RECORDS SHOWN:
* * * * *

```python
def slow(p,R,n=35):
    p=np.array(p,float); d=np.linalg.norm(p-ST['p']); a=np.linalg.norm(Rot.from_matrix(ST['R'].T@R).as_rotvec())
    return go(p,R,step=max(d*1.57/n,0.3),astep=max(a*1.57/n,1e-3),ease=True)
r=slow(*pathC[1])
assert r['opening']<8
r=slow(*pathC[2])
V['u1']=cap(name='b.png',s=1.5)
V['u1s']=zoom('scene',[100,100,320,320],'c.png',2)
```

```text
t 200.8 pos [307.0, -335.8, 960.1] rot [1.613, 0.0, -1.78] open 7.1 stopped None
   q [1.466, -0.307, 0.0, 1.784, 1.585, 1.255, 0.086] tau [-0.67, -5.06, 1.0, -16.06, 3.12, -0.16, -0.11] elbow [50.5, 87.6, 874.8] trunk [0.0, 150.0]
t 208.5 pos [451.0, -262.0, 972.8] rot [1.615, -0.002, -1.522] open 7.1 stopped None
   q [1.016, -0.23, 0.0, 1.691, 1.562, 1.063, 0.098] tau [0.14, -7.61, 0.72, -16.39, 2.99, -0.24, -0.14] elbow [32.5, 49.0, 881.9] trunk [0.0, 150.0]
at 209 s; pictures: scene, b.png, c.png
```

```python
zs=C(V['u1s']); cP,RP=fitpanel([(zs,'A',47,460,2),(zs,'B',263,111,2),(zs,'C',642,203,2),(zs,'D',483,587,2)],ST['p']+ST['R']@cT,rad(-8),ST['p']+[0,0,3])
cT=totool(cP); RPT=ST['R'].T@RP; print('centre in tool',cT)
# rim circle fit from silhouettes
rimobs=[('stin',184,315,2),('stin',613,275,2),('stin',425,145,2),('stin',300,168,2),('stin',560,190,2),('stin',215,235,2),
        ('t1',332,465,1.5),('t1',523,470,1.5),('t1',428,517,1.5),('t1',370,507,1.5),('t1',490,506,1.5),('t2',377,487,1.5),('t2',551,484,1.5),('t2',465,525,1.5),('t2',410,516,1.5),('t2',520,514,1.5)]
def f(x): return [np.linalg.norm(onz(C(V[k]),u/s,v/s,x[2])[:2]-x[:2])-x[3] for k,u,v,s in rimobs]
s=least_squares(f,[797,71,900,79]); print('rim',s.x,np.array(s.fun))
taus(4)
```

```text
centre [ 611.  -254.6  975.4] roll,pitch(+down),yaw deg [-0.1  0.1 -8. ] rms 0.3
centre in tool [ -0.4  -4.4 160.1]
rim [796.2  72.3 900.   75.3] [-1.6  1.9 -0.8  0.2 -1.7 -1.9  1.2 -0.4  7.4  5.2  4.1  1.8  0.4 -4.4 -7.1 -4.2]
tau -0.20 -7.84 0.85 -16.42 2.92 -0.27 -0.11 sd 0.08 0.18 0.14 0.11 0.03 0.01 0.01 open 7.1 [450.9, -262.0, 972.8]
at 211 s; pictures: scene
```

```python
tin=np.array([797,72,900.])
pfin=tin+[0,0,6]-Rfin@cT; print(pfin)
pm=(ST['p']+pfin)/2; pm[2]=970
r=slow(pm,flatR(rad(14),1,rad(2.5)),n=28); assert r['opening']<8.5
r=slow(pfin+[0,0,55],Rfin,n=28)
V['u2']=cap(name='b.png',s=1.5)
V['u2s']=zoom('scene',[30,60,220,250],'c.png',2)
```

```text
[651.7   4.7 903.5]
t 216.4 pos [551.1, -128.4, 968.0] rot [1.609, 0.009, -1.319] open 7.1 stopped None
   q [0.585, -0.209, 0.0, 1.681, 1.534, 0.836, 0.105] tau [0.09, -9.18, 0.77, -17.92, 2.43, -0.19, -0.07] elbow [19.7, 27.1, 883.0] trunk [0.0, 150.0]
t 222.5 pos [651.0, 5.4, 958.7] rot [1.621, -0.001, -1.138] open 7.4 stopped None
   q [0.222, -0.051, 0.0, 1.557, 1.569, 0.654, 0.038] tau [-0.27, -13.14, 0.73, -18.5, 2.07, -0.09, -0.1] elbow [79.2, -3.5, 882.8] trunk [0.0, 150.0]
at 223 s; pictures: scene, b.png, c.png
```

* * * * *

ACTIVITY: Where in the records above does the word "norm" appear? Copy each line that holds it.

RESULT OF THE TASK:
    p=np.array(p,float); d=np.linalg.norm(p-ST['p']); a=np.linalg.norm(Rot.from_matrix(ST['R'].T@R).as_rotvec())
def f(x): return [np.linalg.norm(onz(C(V[k]),u/s,v/s,x[2])[:2]-x[:2])-x[3] for k,u,v,s in rimobs]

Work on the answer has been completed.